The topic of common ownership has received substantial attention from both academics and policymakers in recent years. Broadly defined, common ownership exists when investors hold partial and significant shares in related firms. Institutional investors—the largest form of common owners—have grown to control over 70% of the US stock market.

While a growing body of empirical research has linked common ownership to product market outcomes, little evidence has been uncovered to reveal a common owner’s use of corporate governance mechanisms as a conduit to affect firm decision-making. In my recent paper, ‘Interventions by Common Owners,’ I attempt to fill this void by describing 30 cases of common owner intervention found in the public domain. These interventions reveal the selective use of corporate governance mechanisms in a broad set of industries including pharmaceuticals, oil & gas, banking, ride-hailing services, and many more.

Institutional investors report thousands of engagements with portfolio firms in their annual stewardship reports. In its 2019 Investment Stewardship Annual Report, BlackRock, for example, recorded 2,050 engagements with 1,458 companies in 42 different markets, all in 2019.

Despite the frequency of reported engagements, a common owner’s ability to work behind-the-scenes yields limited disclosure on the details of each intervention. My paper delves into the specifics of engagements found through a comprehensive search of media coverage, regulatory proceedings, policy group analysis, and annual stewardship reports. I taxonomize each case of engagement under three corporate governance mechanisms: i) voice, ii) executive compensation, and iii) voting.

I first document cases of intervention where a common owner explicitly articulates their preferences towards some form of specific or broadly coordinated action among firms. These calls to action typically take the form of public statements or organizing private meetings with firm leadership.

Cases in this category include (but are not limited to) private meetings with oil & gas executives, pharmaceutical executives, and CEOs from consumer-staple firms. In one notable example, common owners openly directed pharmaceutical firms to collaborate with rivals, drop patent enforcement, and put qualms about competition aside in response to the COVID-19 crisis. In a separate case, common owners organized meetings with biotech executives to demand that the firm leaders do a better job defending their drug pricing strategies. Stewardship reports from institutional investors supplement this evidence. For example, BlackRock reported ‘substantive dialogue’ with pharmaceutical firms such as Pfizer, Johnson & Johnson, Allergan, Bristol-Myers Squibb, and others.

Recent empirical work has shown that performance-insensitive managerial compensation serves as a mechanism connecting common ownership to softer product market competition (Antón et al, 2020). In my paper, I document cases in which common owners have supported managers’ preferences for high and performance-insensitive pay.

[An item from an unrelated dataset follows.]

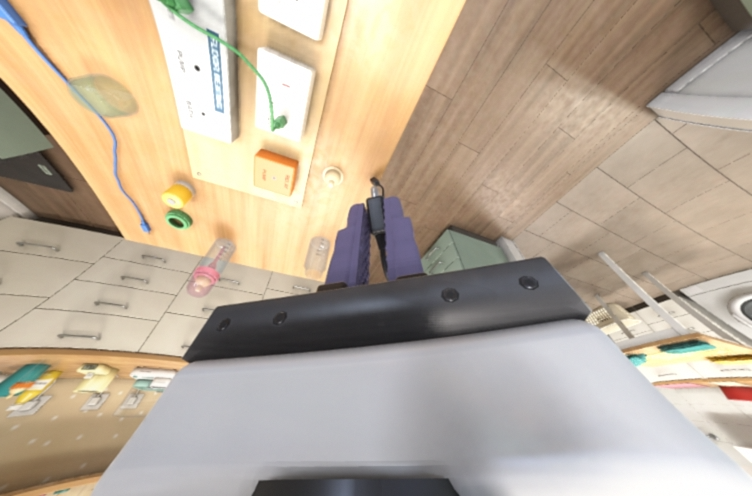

In one case, BlackRock, Vanguard, and State Street unanimously backed pay packages at beauty company Coty Inc. which had lost 72% of its value in the three years ended in 2018. Separately, oil and gas executives at Whiting Petroleum were paid $15 million in cash bonuses six days before filing for bankruptcy. Broader analyses from policy groups show this pattern is not limited to specific firms. BlackRock voted against CEO pay in the S&P 500 a mere 3%, with similar results holding for Vanguard (3%), State Street (4%), and Goldman Sachs (7%).

Voting is often regarded as the fundamental source of power for shareholders. I document a common owner’s use of voting to apply targeted mechanisms of intervention (such as appointing favorable firm leadership) and a common owner’s use of its substantial stakes in both acquirers and target firms to vote for a merger or acquisition.

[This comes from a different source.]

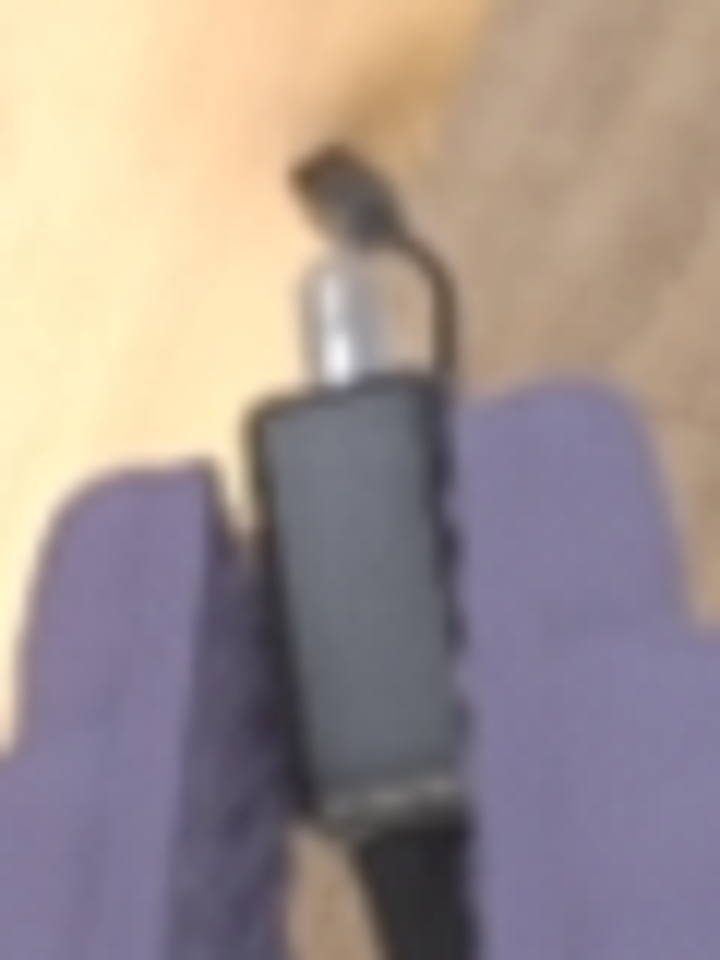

As an example, SoftBank’s private equity Vision Fund took a 15% stake in Uber (in 2017) and added two members to the ride-hailing company’s board. At the time, Uber was fighting Grab (of which SoftBank was the largest shareholder) for market share in Southeast Asia. SoftBank founder Masayoshi Son ‘aimed to ensure that none of the ride-hailing firms in which SoftBank holds stakes waste money fighting each other.’ In March 2018, Uber sold its ride-hailing business in Southeast Asia to Grab for a 27.5% stake in the company. Masayoshi Son then visited Jakarta for exploratory discussions to merge the two remaining competitors, Grab and Gojek. As of December 2020, Grab and Gojek ‘had made substantial progress in working out a deal to combine their business […] the final details [were] being worked out among the most senior leaders of each company with the participation of SoftBank’s Masayoshi Son.’ This pattern of selective consolidation by a common owner appears in several other examples.

Concluding Remarks

Regulators and scholars have called for evidence to determine the mechanisms through which common owners influence firm behavior. My paper offers concrete evidence found in 30 such cases involving the use of three corporate governance mechanisms in a variety of industries. Due to limited disclosure requirements for common owners, I suspect these cases are a mere blip on the broader radar of common owner intervention.

Nathan Shekita is an MBA and MPH student at Yale School of Management.